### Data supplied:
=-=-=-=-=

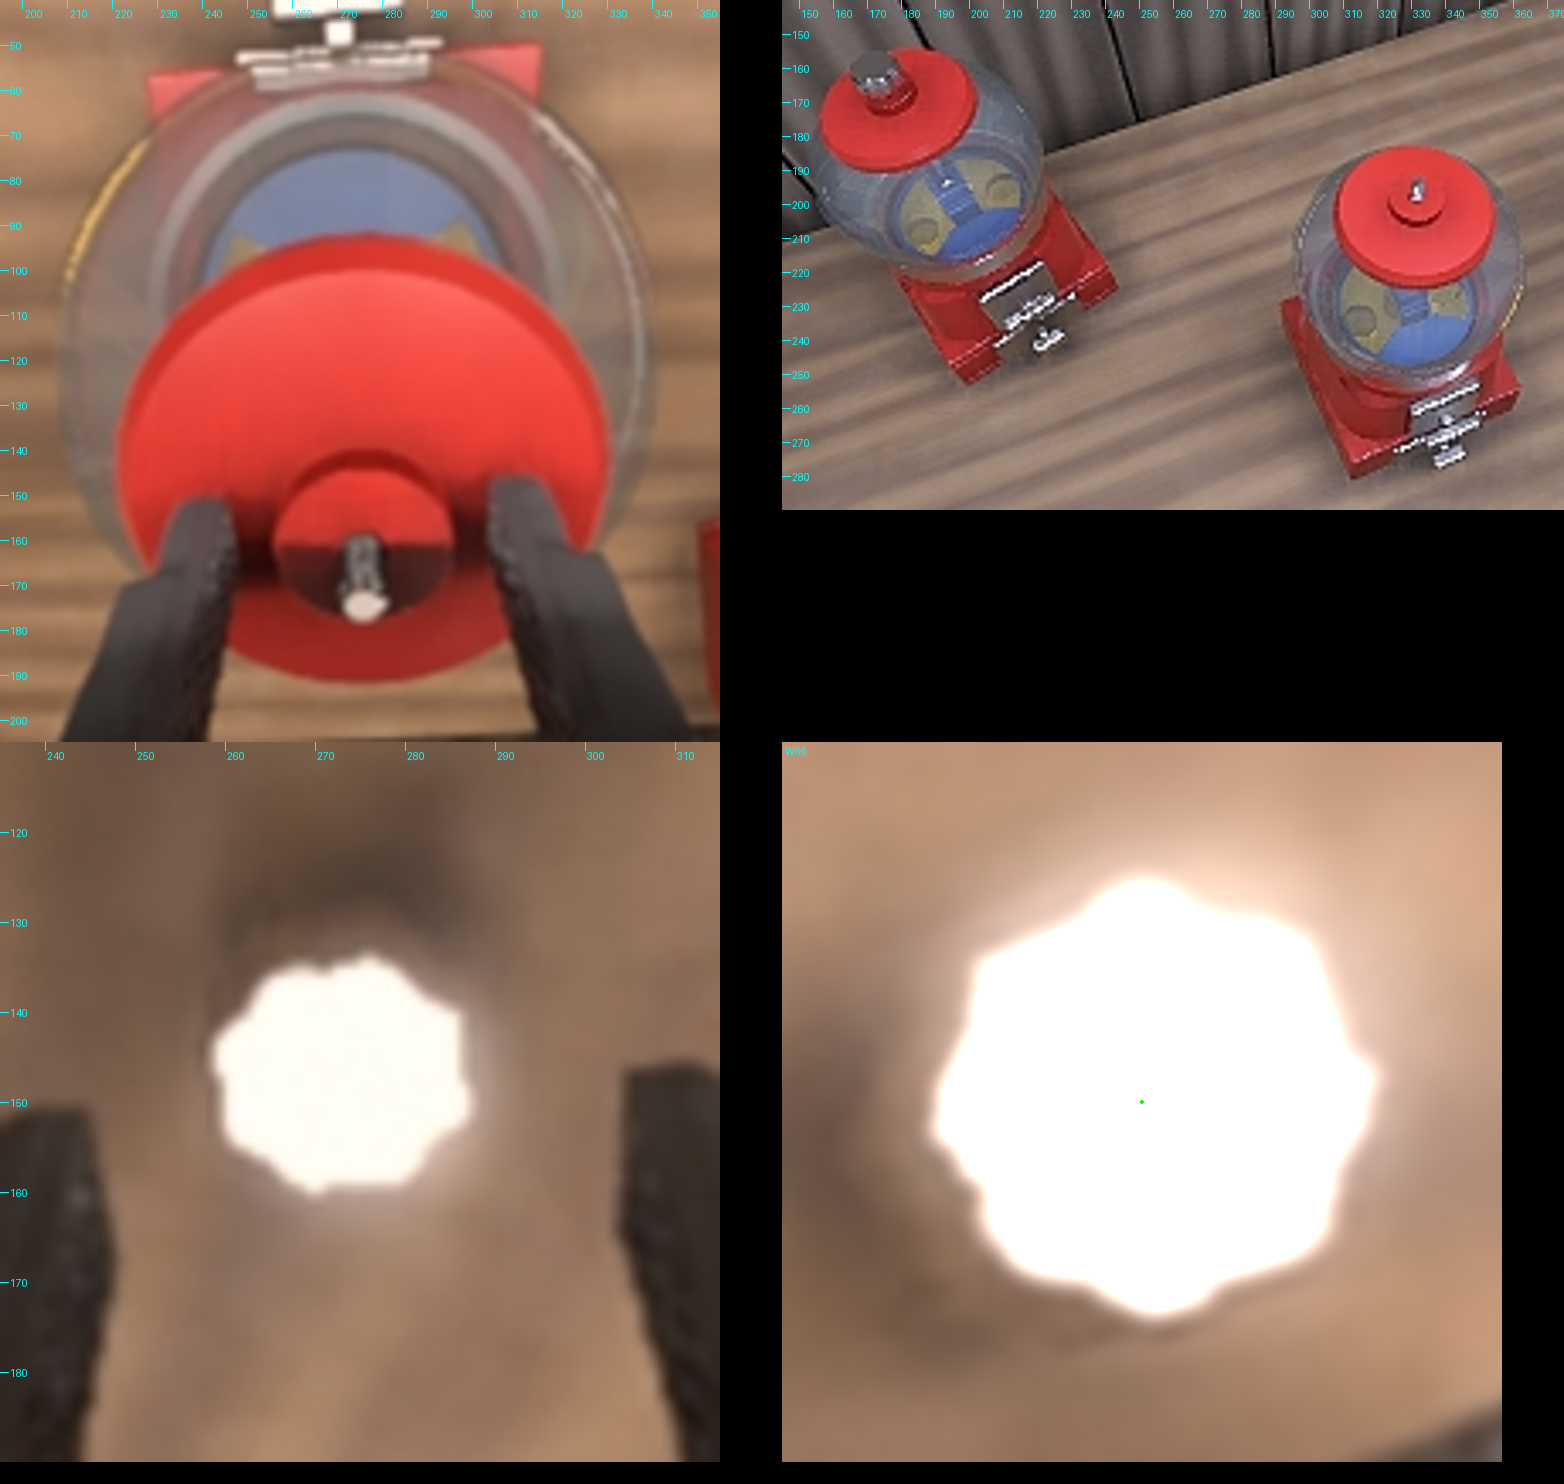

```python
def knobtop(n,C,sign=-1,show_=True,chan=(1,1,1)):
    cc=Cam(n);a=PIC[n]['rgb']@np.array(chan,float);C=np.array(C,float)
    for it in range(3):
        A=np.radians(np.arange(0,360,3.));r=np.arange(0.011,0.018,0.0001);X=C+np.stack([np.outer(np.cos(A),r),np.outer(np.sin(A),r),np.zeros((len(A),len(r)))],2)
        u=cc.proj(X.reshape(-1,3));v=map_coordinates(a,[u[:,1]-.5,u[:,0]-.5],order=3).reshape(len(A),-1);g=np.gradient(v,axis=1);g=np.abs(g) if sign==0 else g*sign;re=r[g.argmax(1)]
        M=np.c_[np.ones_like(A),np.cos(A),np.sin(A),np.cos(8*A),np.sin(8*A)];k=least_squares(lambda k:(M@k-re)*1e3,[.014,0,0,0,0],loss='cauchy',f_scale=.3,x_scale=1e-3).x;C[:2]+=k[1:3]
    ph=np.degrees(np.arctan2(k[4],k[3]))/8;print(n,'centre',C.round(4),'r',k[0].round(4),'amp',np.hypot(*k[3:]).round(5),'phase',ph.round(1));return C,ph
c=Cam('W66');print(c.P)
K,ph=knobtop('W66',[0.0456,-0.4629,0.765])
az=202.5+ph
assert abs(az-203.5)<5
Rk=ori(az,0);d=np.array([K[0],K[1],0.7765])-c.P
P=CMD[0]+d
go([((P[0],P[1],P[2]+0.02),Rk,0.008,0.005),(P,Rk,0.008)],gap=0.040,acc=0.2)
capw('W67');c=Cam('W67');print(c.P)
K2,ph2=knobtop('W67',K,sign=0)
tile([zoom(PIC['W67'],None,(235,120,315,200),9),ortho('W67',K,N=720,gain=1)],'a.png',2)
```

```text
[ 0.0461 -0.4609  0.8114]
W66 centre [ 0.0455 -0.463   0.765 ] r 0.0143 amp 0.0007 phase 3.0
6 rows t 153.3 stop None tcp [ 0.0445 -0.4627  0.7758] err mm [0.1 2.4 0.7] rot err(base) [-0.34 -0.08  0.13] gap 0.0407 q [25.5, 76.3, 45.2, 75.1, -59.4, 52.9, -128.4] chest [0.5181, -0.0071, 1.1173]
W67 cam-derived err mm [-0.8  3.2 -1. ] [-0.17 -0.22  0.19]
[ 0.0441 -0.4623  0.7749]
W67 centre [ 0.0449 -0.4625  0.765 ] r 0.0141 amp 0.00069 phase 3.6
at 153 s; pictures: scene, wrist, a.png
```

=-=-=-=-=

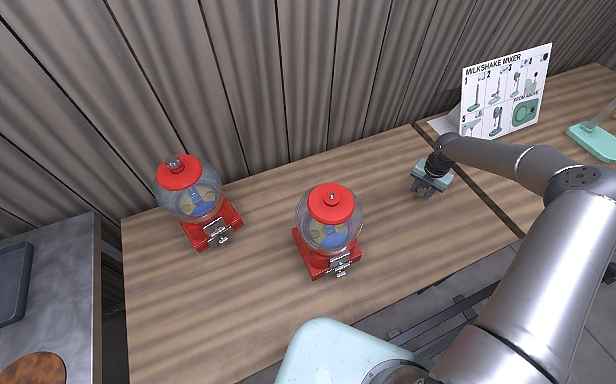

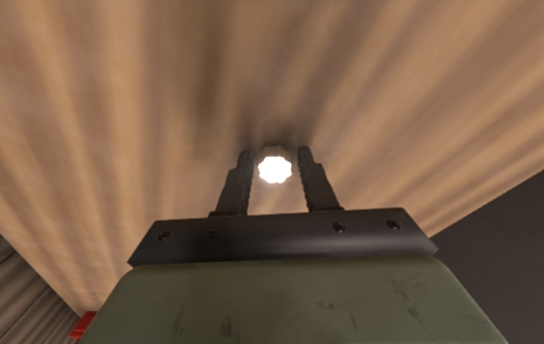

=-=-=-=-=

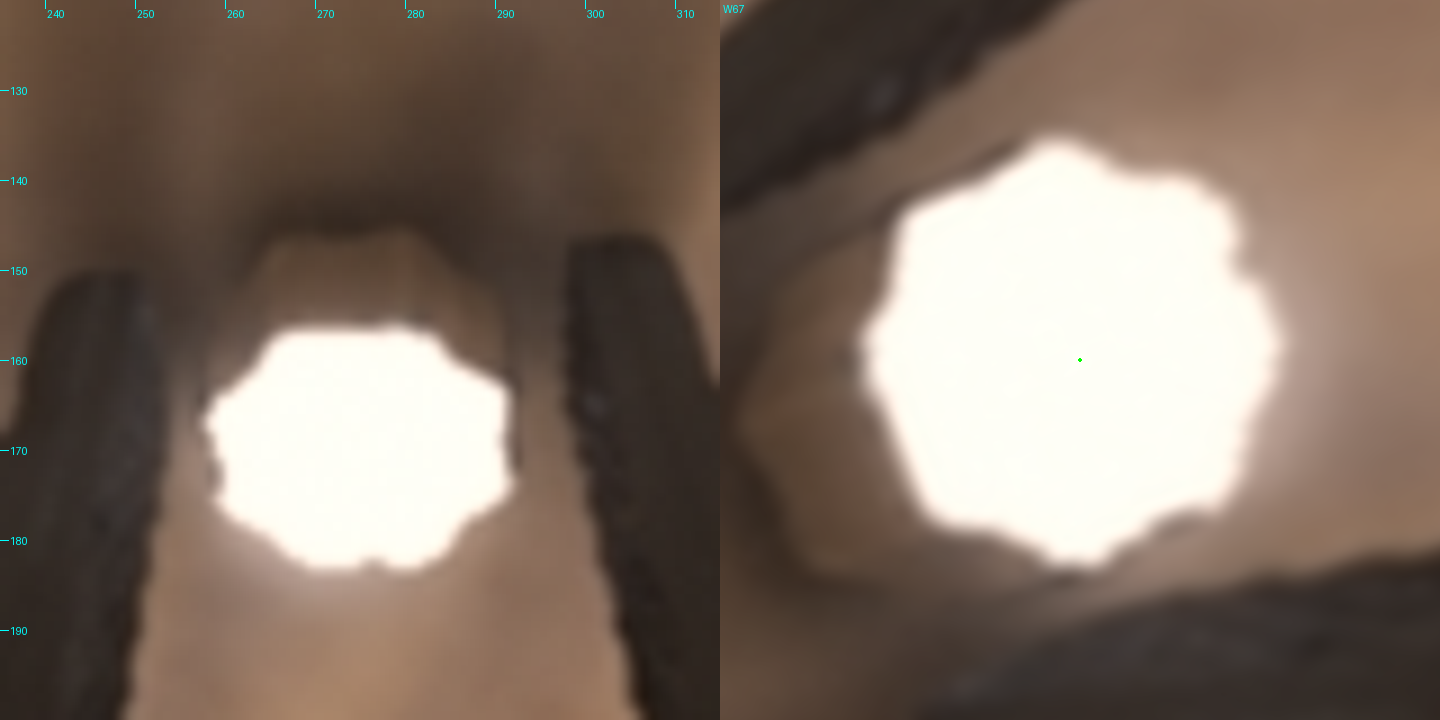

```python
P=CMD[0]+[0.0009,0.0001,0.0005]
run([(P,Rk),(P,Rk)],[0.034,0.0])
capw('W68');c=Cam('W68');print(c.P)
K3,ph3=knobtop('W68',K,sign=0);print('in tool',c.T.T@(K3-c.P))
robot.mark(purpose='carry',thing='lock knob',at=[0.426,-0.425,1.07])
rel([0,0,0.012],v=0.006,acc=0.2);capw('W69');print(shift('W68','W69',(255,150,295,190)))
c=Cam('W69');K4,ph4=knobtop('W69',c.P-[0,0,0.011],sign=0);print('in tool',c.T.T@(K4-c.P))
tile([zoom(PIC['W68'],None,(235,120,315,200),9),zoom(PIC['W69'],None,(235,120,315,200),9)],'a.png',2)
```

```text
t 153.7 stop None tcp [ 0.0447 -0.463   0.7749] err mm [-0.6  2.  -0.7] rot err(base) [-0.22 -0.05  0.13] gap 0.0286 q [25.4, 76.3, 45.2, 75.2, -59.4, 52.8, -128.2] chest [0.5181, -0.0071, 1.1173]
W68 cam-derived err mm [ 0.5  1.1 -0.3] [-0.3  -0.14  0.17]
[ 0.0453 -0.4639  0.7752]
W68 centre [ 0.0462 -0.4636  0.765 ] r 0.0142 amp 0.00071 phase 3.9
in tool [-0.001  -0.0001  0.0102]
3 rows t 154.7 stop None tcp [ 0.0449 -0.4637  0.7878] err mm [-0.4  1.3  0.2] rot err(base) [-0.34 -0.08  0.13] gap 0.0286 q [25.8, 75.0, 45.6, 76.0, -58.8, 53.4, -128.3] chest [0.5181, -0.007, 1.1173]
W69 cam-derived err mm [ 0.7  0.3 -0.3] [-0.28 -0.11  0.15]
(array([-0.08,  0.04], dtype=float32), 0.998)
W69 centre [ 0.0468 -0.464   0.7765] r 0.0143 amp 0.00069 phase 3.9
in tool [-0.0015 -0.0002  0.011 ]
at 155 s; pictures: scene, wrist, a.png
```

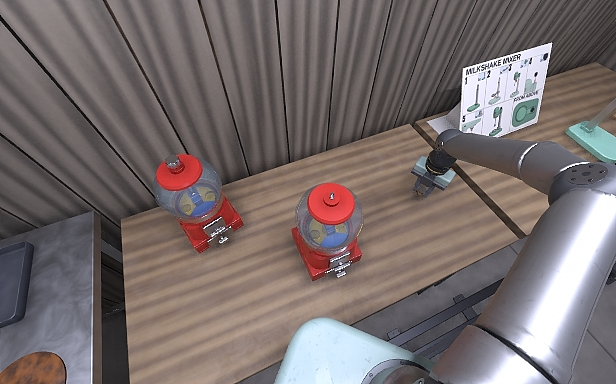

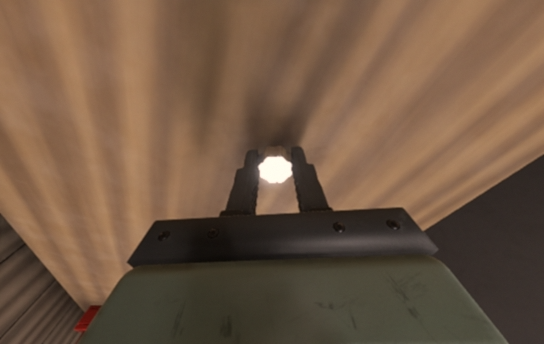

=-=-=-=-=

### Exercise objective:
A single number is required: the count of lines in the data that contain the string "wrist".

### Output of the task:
2